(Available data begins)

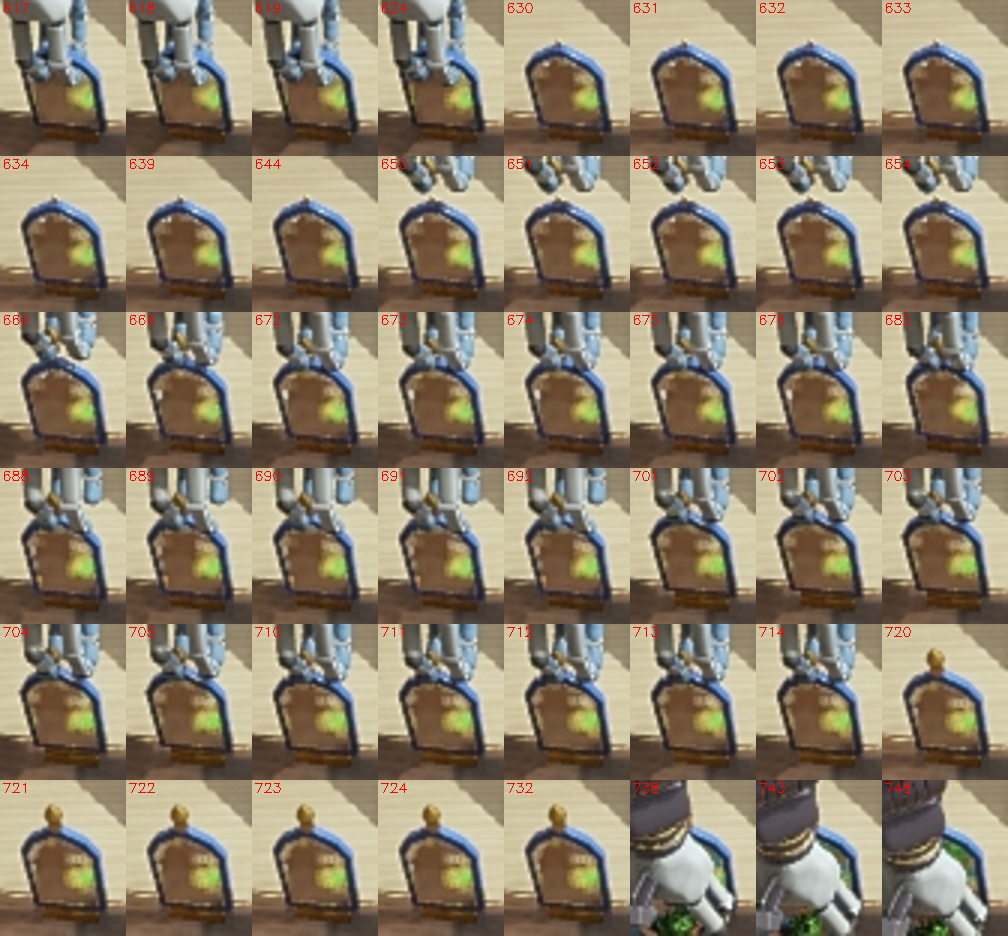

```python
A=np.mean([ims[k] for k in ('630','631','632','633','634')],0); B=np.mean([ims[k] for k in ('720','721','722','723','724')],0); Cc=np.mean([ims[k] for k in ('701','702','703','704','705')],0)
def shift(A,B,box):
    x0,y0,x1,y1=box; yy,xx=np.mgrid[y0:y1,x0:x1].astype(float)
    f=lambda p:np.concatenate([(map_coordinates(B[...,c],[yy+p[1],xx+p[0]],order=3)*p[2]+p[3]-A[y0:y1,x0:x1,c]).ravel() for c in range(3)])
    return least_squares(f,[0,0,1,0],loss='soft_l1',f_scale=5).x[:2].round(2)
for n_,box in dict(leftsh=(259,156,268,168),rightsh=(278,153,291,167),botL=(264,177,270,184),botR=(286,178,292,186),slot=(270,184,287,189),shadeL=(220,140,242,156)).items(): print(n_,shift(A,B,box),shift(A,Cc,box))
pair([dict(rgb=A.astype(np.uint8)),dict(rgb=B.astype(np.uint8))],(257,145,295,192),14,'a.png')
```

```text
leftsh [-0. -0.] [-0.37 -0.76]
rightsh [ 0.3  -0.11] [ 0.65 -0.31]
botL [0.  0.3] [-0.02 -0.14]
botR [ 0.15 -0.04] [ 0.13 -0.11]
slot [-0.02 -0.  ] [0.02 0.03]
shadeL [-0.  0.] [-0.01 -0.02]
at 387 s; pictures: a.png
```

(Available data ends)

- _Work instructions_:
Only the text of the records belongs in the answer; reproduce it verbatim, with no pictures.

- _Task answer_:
```python
A=np.mean([ims[k] for k in ('630','631','632','633','634')],0); B=np.mean([ims[k] for k in ('720','721','722','723','724')],0); Cc=np.mean([ims[k] for k in ('701','702','703','704','705')],0)
def shift(A,B,box):
    x0,y0,x1,y1=box; yy,xx=np.mgrid[y0:y1,x0:x1].astype(float)
    f=lambda p:np.concatenate([(map_coordinates(B[...,c],[yy+p[1],xx+p[0]],order=3)*p[2]+p[3]-A[y0:y1,x0:x1,c]).ravel() for c in range(3)])
    return least_squares(f,[0,0,1,0],loss='soft_l1',f_scale=5).x[:2].round(2)
for n_,box in dict(leftsh=(259,156,268,168),rightsh=(278,153,291,167),botL=(264,177,270,184),botR=(286,178,292,186),slot=(270,184,287,189),shadeL=(220,140,242,156)).items(): print(n_,shift(A,B,box),shift(A,Cc,box))
pair([dict(rgb=A.astype(np.uint8)),dict(rgb=B.astype(np.uint8))],(257,145,295,192),14,'a.png')
```

```text
leftsh [-0. -0.] [-0.37 -0.76]
rightsh [ 0.3  -0.11] [ 0.65 -0.31]
botL [0.  0.3] [-0.02 -0.14]
botR [ 0.15 -0.04] [ 0.13 -0.11]
slot [-0.02 -0.  ] [0.02 0.03]
shadeL [-0.  0.] [-0.01 -0.02]
at 387 s; pictures: a.png
```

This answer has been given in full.